The Political Revolution in Brazil

The Political Revolution in Brazil

Brazil’s Bolsonaro signals cooperation with transfer of power, but does not concede election defeat

Bolsonaro, along with former army officers, has been a polarizing figure within Brazilian politics since he entered the upper house of congress in January 2018. His rise to power was the culmination of a backlash against the corruption scandals that swept through the country in the ’70s and ’80s, and which culminated in a military coup attempt in 1964.

By David Sternberg and João Pedro Vargas

November 5, 2018 20:06 GMT

Brazilian President Jair Bolsonaro, center, arrives for his inaugural address, in Brasilia, Brazil October 25, 2017. Credit: Reuters/Ricardo Moraes

Nearly a year after Brazil’s presidential election, in which Bolsonaro emerged as the victor in the first round of voting, the world’s largest country is beginning to grapple with the ramifications of a historic change in political leadership. With a new president arriving in Brasilia that will have a mandate to transform the country, what will happen with the legislative and judicial branches of government over the next year?

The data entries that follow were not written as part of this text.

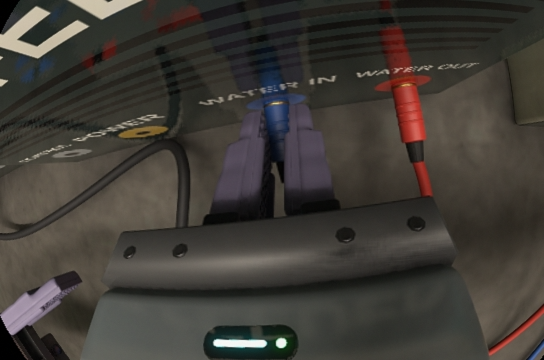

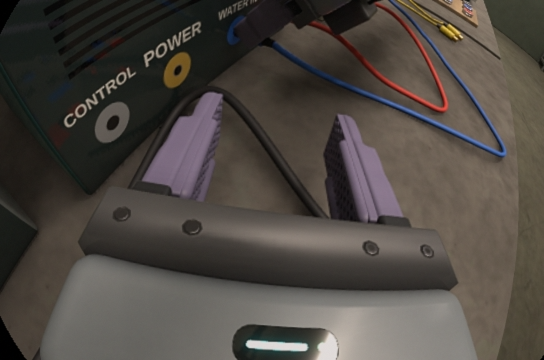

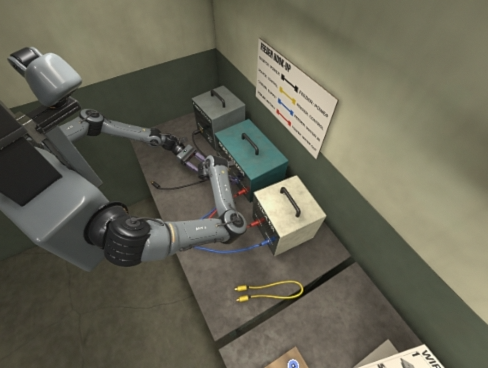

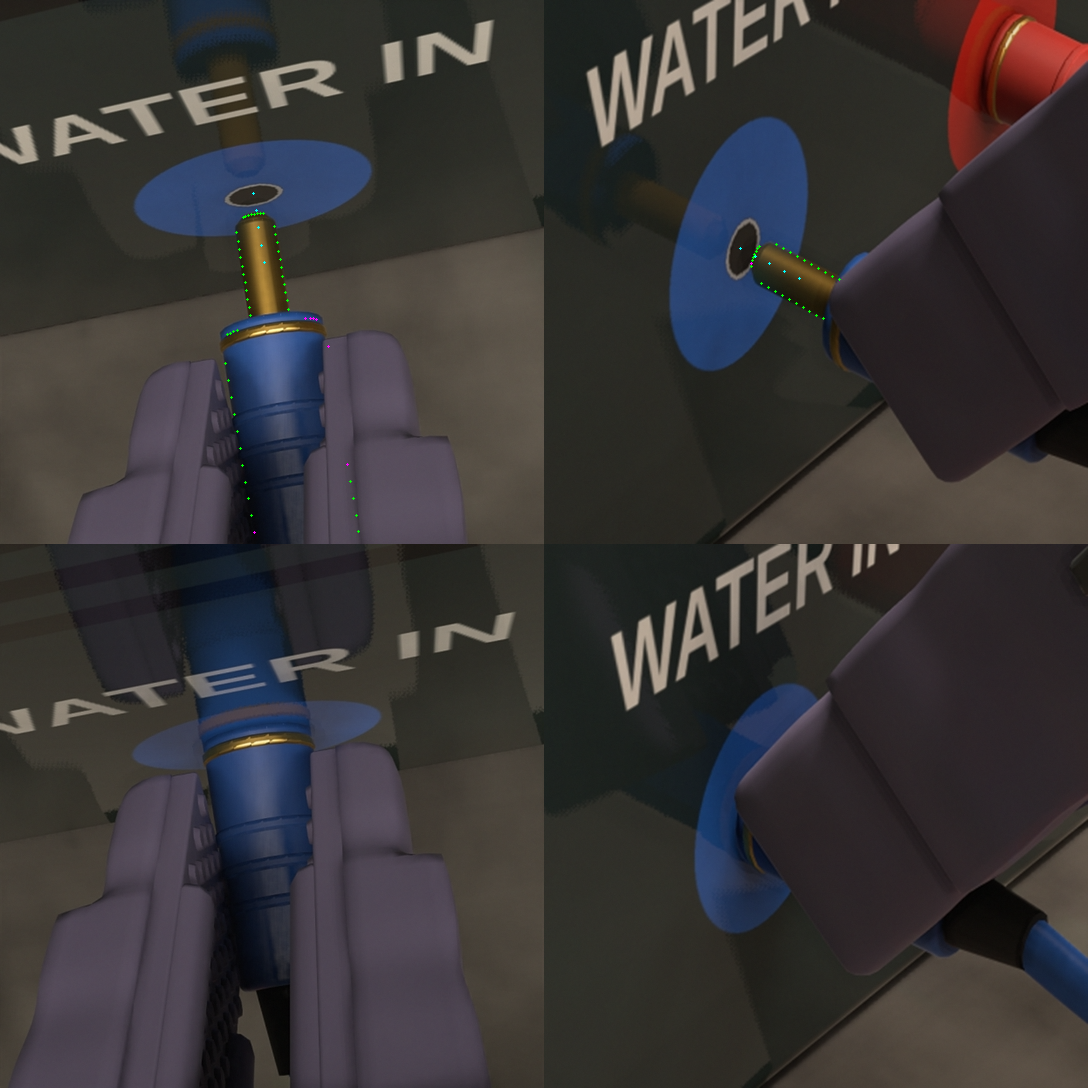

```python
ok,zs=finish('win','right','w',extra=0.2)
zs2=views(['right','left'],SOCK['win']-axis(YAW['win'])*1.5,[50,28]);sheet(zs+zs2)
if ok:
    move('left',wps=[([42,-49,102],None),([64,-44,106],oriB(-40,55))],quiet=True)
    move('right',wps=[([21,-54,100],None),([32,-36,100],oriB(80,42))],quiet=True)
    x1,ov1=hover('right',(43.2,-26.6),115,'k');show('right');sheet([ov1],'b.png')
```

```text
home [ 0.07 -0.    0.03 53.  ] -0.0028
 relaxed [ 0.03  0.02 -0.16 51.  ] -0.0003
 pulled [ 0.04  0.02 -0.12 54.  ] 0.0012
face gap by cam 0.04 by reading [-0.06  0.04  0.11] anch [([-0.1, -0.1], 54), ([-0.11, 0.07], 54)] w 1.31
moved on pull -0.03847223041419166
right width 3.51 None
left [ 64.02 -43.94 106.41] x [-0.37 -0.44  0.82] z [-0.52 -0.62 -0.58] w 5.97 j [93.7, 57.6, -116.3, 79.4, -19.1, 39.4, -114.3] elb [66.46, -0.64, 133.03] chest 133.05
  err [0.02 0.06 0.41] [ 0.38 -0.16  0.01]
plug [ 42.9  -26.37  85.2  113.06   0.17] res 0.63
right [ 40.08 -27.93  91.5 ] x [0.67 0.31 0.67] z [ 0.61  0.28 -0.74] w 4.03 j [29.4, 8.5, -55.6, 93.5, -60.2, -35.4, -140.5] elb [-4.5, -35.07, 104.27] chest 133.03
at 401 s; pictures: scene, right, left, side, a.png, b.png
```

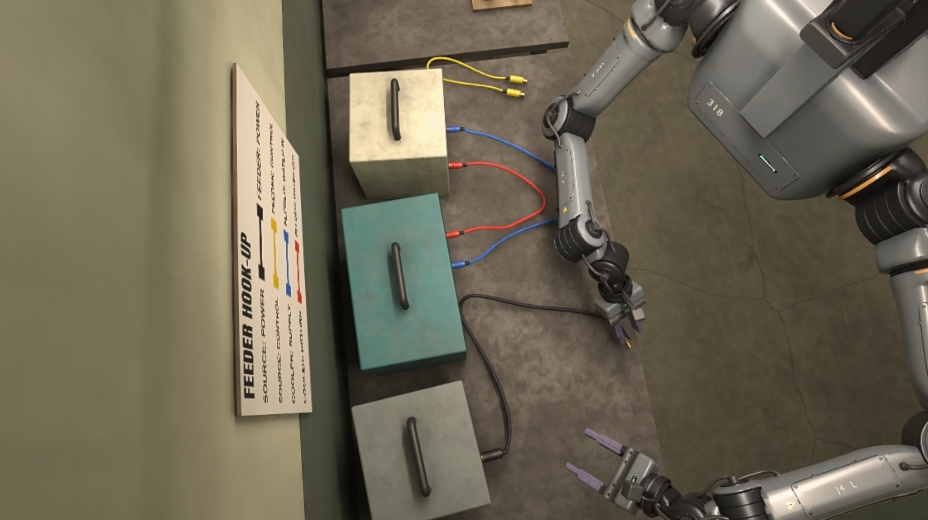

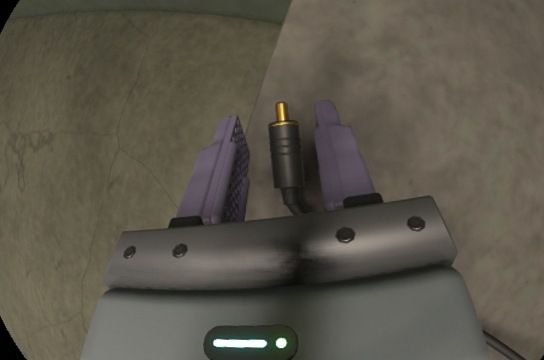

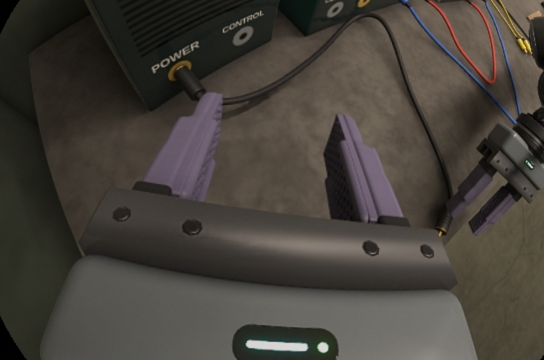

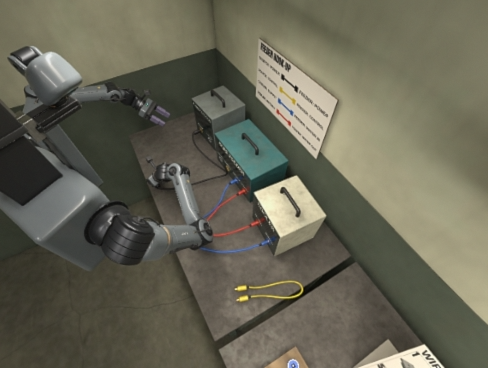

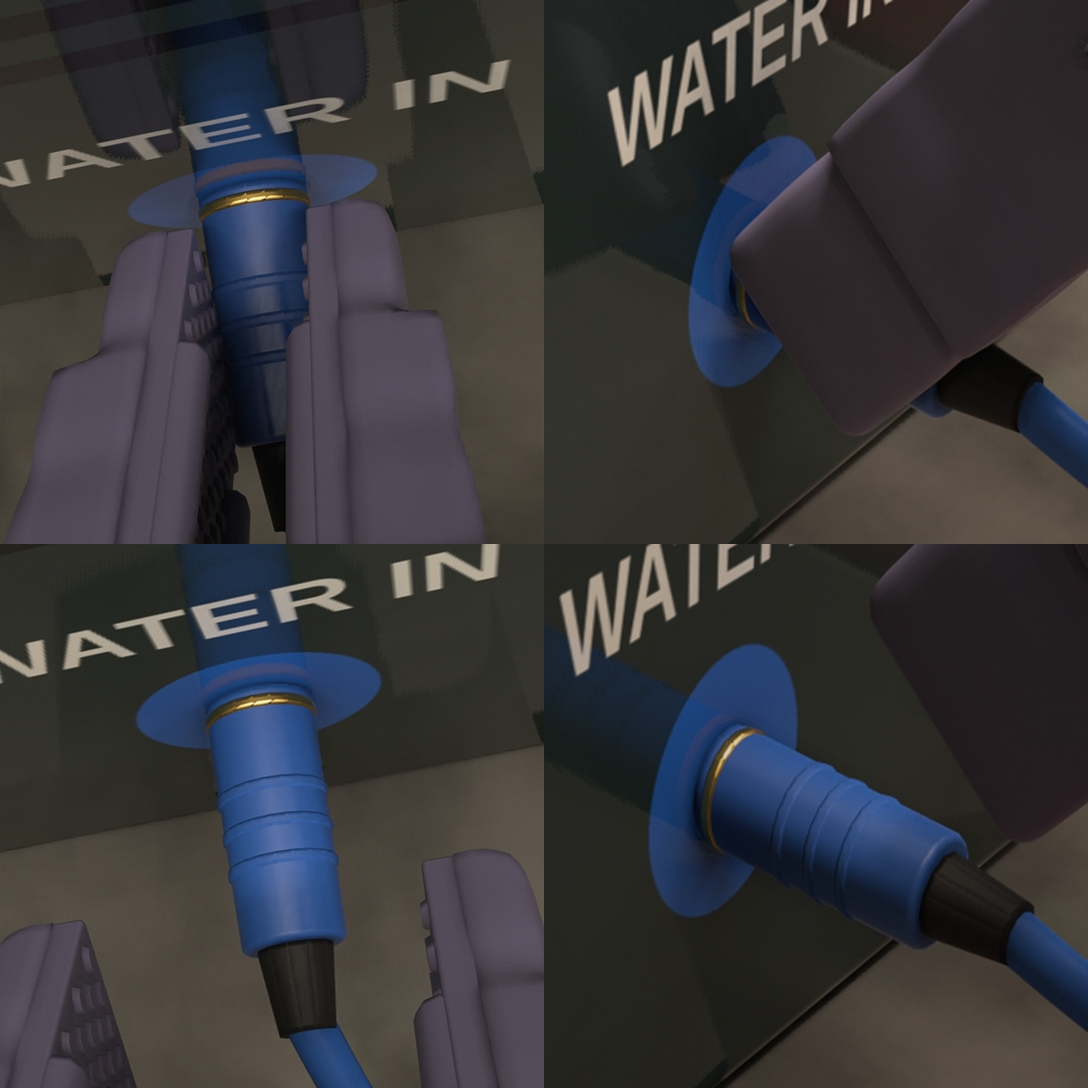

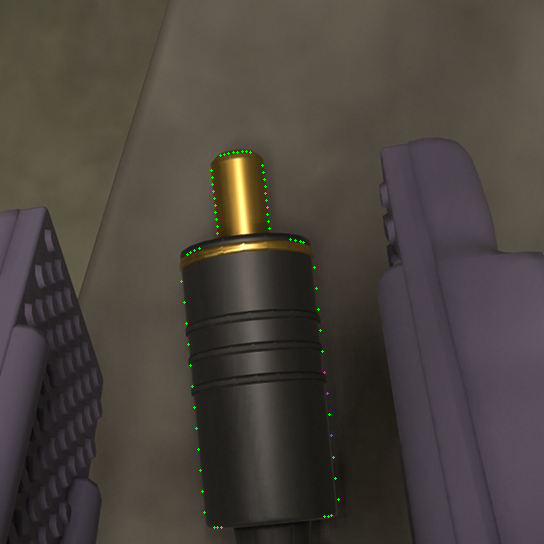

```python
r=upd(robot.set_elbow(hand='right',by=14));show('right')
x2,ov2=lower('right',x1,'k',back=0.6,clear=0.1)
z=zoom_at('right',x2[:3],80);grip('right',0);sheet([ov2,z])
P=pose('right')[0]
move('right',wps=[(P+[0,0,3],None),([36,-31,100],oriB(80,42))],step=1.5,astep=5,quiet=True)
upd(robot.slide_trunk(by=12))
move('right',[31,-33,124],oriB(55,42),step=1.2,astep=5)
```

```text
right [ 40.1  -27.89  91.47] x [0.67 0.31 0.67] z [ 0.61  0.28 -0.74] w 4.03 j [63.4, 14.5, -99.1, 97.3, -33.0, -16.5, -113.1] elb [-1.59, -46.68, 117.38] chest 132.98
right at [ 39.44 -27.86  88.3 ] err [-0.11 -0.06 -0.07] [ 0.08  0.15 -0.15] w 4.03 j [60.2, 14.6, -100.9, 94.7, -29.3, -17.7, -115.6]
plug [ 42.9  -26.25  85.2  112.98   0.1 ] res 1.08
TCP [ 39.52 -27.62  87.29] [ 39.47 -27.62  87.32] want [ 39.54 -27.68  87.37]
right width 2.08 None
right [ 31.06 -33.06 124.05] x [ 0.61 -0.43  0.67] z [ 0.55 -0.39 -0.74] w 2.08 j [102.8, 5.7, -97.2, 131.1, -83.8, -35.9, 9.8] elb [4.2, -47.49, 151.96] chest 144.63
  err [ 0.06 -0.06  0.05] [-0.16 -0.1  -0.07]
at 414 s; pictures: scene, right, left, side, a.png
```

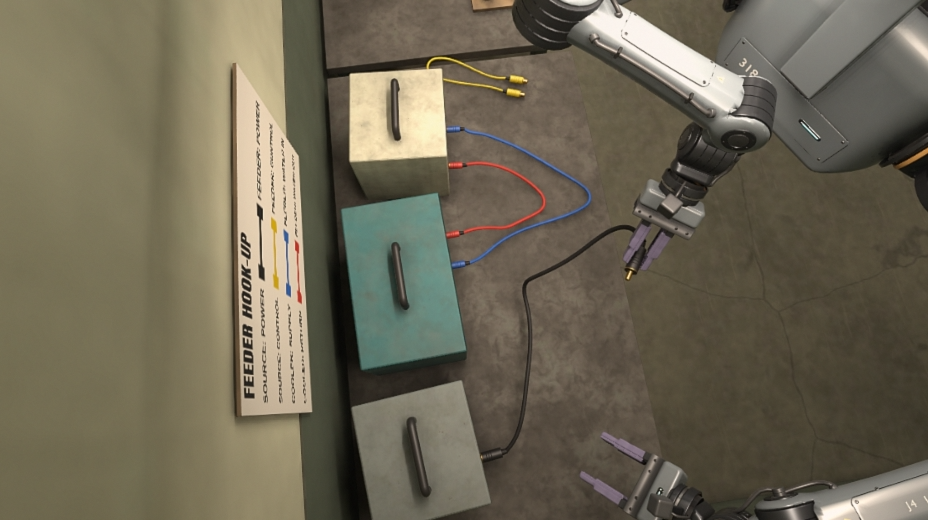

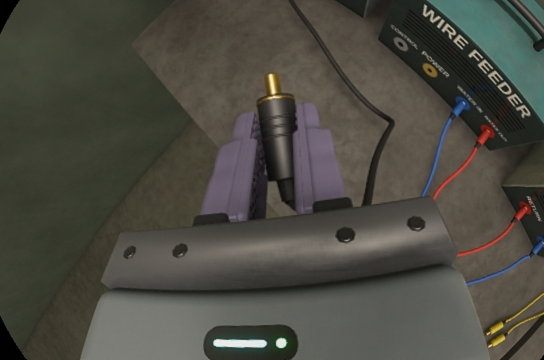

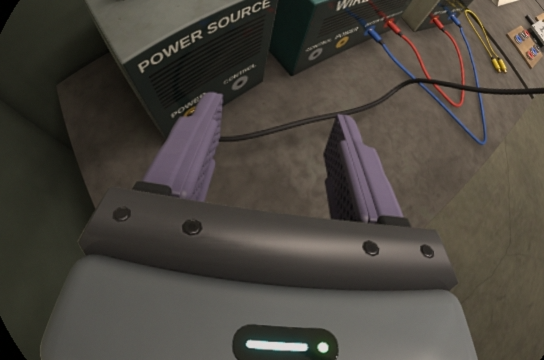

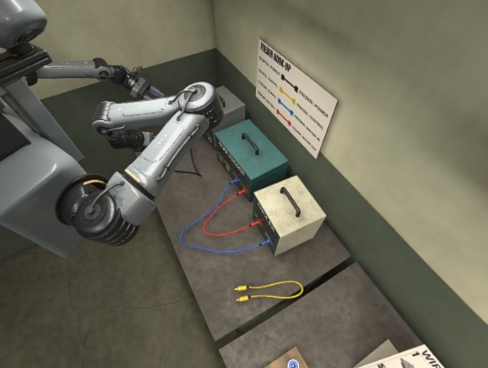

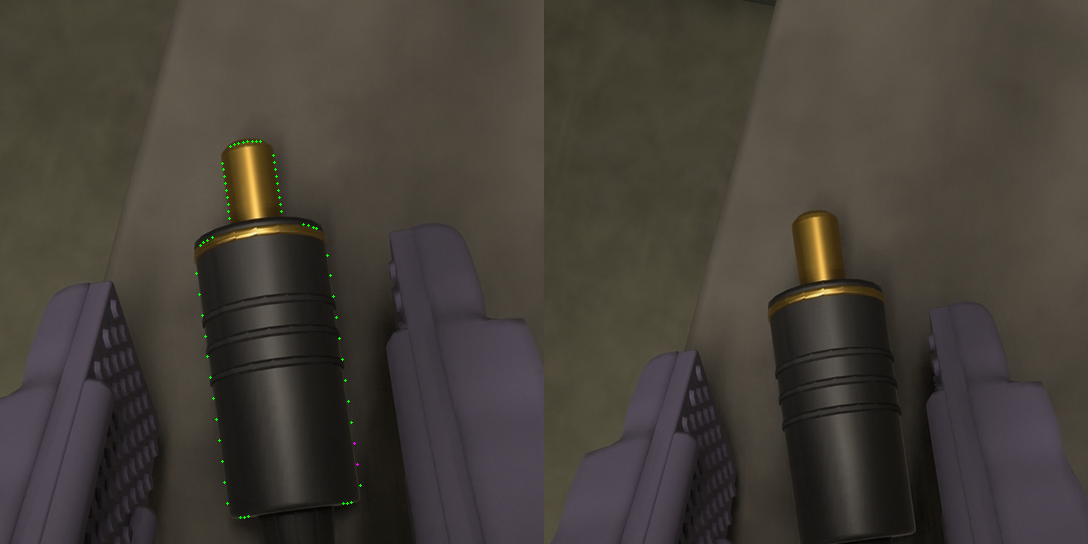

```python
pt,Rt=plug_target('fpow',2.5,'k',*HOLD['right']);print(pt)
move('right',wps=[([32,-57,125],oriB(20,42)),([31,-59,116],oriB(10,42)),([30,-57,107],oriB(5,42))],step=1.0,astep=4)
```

What will the country’s powerful military do next? And how, exactly, will Brazil’s political life look one year into the presidential term of the man who replaced one government-appointed president with another?

We speak to a journalist who lived in Brazil during the final years of the military government that lasted for almost two decades and who witnessed the Bolsonaro rise to power, and a political analyst who has been writing about him since his first campaign. He says Bolsonaro’s electoral success is “nothing new” and “can’t be characterized as a surprise.” But the analysts, who call himself and his colleagues “the right-wing alternative to the left-wing alternative,” said Bolsonaro’s political rise is a bit like “turning on a hot stove the next day.” And that’s because Bolsonaro promised in his campaign to remove a corruption scandal from the first-round ballots of the elections, an attempt to “restart democracy” by winning in the first round, analysts said.